Note de M. Daniel SIZAIRE :
L’arrêt donnera lieu à des commentaires. Il est vrai qu’une servitude sans fonds dominant a de quoi surprendre le juriste. Mais les servitudes dont l’article L.451-1 du Code de l’Urbanisme énoncent qu’elles sont dites « de cour commune » ne sont pas à proprement parler des servitudes, tout au moins au sens de l’article 637 du Code Civil, ce que confirme évidemment l’arrêt rapporté. Certes, en pratique, elle pourra prendre la forme d’une servitude, se traduisant par des interdictions de bâtir ou de surélever affectant un fonds pour permettre de construire sur un autre fonds, mais cela afin d’assurer le respect des normes en matière de construction, le respect du droit de l’urbanisme. Objectivement il s’agit de charges imposées à une propriété par des dispositions légales qui, à défaut d’un accord amiable, seront imposées par voie judiciaire (C. Urb., art. L. 451-1), non pas pour l’utilité du fonds sur lequel les constructions seront édifiées mais, comme dit l’arrêt rapporté, « pour satisfaire aux prescriptions des règlement ». Ce n’est pas d’aujourd’hui que l’on rencontre en jurisprudence cette idée que la servitude dite « de cour commune » n’a pas pour effet de servir un fonds dominant (Cass. 1ère civ., 8 mai 1963 – Cass. 3è civ., 11 déc. 1970). Toutefois cette lecture est particulièrement affirmée avec l’arrêt rapporté qui confirme un arrêt de la 23è chambre A de la CA de PARIS.

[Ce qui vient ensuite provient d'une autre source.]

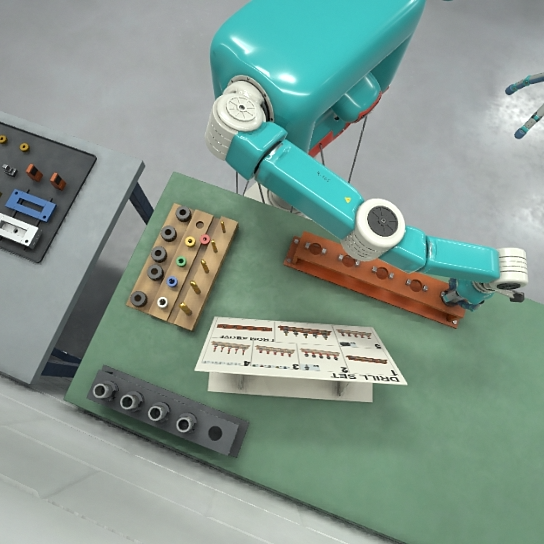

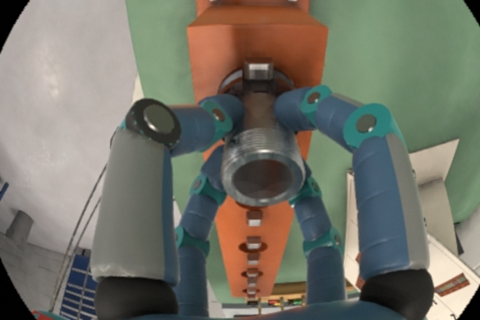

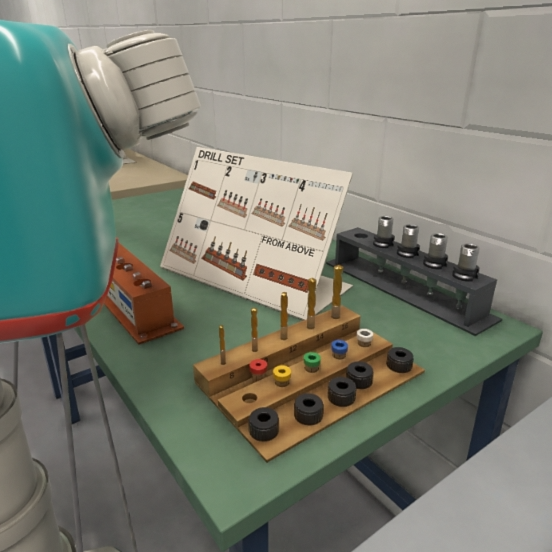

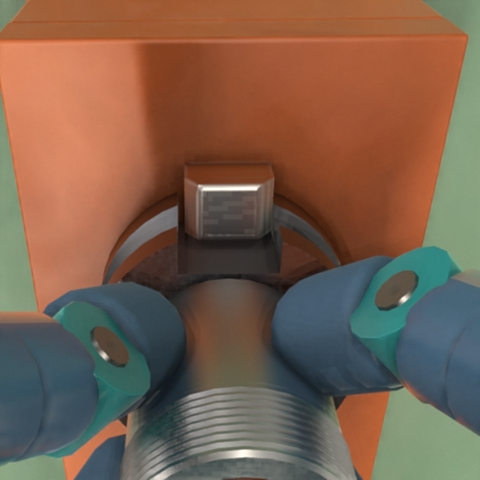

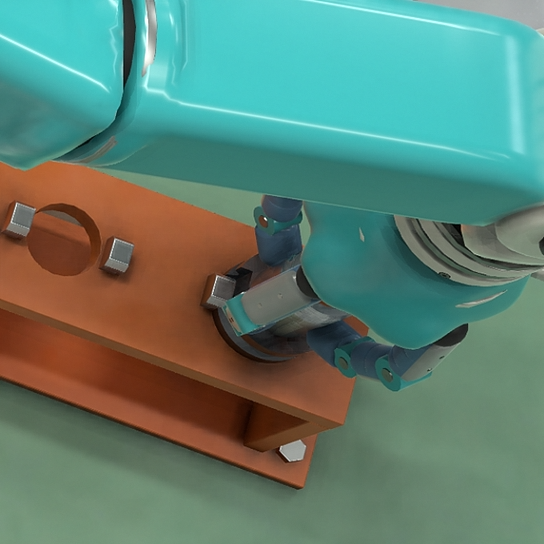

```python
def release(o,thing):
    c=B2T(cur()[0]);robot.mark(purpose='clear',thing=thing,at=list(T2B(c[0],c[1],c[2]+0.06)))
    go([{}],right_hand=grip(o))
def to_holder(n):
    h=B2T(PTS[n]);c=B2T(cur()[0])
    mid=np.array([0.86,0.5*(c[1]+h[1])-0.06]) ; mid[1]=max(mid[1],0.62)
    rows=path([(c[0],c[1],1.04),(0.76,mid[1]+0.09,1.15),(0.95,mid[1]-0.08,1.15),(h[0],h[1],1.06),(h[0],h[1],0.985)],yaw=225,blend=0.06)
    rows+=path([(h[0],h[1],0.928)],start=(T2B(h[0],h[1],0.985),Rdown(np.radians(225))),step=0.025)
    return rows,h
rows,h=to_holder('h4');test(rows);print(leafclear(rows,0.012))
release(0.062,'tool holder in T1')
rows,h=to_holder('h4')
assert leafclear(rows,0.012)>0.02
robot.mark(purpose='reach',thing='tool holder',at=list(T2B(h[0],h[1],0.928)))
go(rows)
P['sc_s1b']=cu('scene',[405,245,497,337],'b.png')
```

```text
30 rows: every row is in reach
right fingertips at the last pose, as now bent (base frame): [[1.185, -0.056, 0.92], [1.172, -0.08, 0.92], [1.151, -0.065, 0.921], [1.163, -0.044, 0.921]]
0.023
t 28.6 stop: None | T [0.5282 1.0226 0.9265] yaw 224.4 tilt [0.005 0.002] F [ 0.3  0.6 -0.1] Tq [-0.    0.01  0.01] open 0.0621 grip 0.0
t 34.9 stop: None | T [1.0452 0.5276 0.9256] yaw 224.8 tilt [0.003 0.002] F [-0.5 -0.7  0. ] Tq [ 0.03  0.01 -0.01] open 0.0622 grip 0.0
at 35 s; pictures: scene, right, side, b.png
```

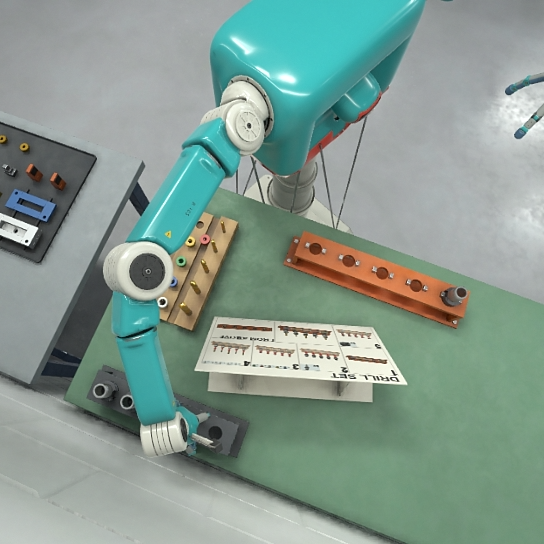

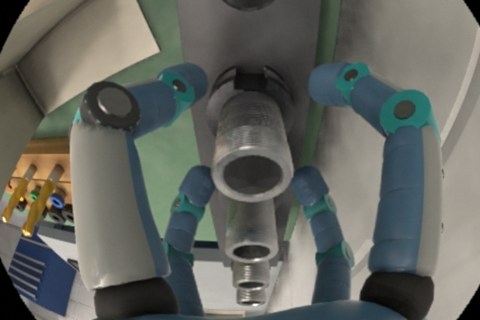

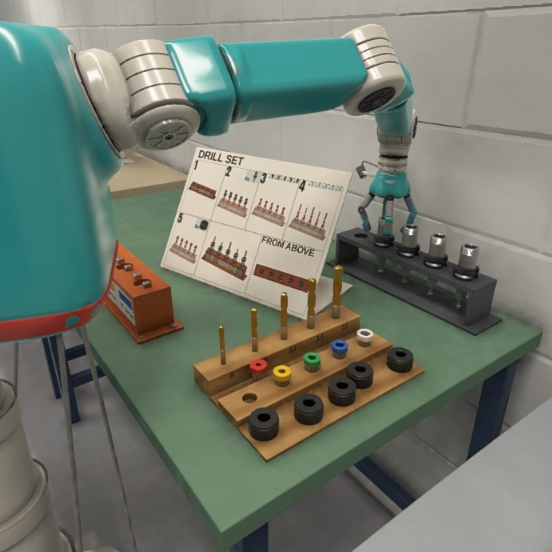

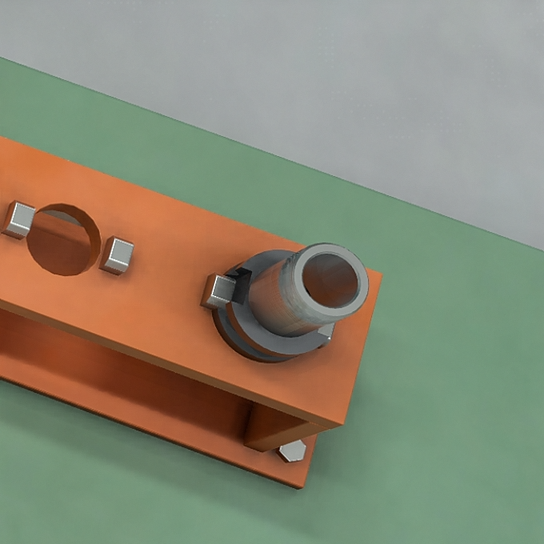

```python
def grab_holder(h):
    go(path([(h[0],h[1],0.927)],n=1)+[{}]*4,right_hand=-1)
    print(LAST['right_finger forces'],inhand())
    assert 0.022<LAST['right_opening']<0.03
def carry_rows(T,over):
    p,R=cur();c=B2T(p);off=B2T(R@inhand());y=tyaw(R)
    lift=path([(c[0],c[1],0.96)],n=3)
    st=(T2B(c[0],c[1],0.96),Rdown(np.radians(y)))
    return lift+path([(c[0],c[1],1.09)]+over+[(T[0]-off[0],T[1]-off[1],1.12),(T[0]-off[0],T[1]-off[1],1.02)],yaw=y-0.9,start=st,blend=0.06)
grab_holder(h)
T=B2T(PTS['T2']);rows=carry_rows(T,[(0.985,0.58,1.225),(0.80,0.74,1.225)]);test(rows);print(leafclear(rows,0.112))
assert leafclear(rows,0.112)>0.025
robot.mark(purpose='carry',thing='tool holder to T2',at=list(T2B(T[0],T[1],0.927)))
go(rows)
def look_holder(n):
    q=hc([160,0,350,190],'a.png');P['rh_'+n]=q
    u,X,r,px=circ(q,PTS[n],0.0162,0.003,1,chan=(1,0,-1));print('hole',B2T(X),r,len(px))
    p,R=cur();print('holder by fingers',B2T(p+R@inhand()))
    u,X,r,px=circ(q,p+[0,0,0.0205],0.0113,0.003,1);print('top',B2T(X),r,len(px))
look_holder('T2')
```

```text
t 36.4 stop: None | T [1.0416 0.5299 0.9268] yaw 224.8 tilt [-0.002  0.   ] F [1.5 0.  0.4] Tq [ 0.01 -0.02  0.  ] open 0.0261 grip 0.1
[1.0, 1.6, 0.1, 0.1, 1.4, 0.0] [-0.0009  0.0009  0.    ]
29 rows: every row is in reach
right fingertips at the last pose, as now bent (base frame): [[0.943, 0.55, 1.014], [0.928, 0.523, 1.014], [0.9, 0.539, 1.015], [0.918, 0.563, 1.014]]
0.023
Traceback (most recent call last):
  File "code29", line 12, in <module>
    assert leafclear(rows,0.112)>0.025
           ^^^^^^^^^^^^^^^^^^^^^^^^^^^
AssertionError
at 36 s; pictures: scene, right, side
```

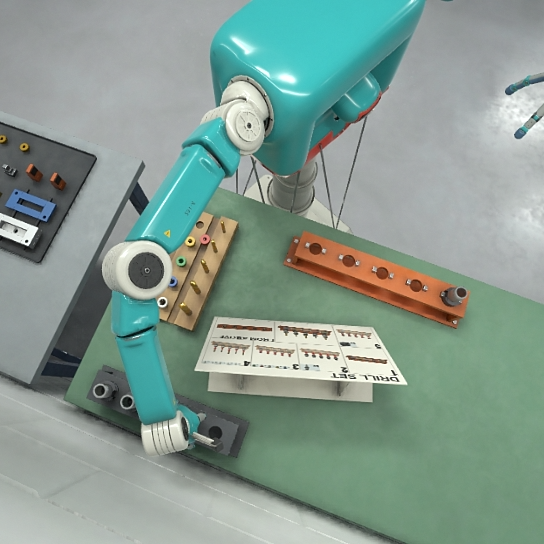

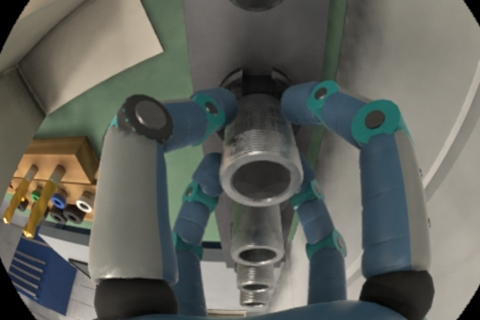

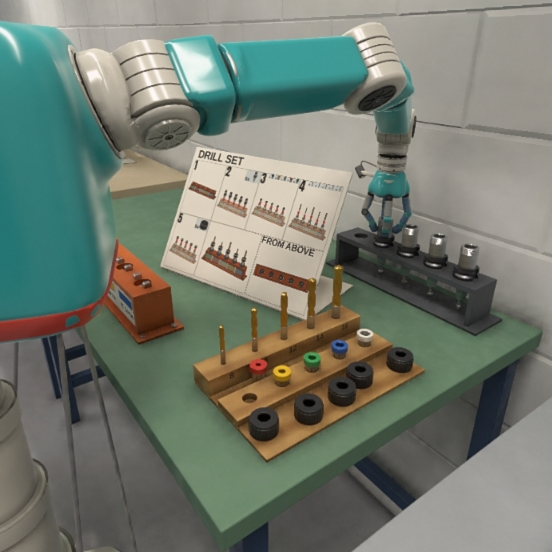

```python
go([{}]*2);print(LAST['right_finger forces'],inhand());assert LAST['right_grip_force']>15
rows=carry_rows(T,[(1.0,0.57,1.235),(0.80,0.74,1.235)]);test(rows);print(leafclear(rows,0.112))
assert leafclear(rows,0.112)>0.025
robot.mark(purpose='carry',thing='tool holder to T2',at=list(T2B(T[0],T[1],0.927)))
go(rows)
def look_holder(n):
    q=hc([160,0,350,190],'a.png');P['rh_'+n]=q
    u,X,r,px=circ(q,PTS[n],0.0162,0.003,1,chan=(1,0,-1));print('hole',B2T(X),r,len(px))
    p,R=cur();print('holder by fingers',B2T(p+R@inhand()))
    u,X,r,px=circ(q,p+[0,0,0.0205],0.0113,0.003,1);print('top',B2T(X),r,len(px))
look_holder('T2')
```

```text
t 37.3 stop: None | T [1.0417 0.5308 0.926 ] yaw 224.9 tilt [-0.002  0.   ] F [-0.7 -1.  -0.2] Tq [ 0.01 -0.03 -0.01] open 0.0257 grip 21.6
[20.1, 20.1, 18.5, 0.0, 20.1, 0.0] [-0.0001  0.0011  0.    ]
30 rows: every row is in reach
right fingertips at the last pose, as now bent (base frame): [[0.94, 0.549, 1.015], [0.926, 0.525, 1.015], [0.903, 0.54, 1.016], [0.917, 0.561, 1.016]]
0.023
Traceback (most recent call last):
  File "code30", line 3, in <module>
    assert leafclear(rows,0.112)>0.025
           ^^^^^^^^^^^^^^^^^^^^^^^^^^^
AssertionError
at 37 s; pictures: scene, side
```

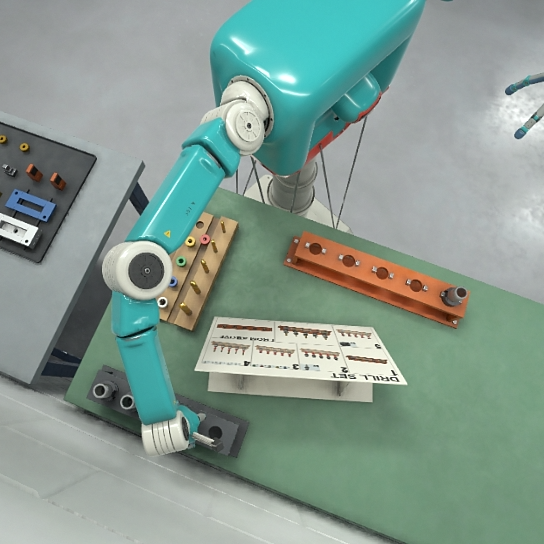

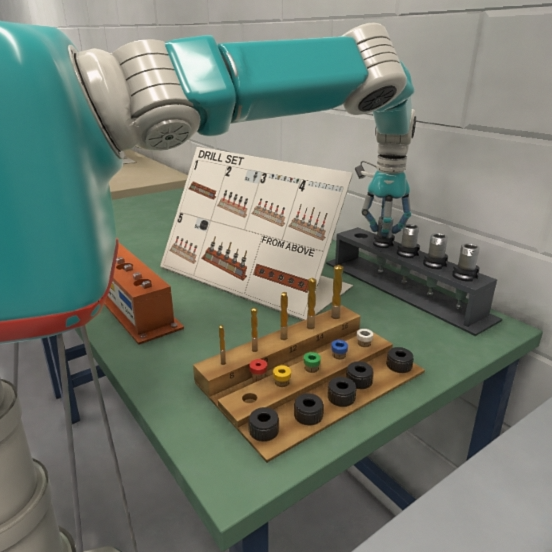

En l’espèce, les propriétaires de trois immeubles distincts s’étaient obligés envers la Ville de PARIS à aménager entre eux et à maintenir à perpétuité, dans ces immeubles, des cours et des courettes, en continuité, d’une certaine superficie, libres de toute construction. Par la suite, beaucoup plus récemment, un immeuble avait été placé sous le régime de la copropriété. Entre temps, les cours de cet immeuble avaient été bâties dès 1928. Le règlement de copropriété avait été établi en conséquence et les cours qui avaient été couvertes de constructions constituées en lots.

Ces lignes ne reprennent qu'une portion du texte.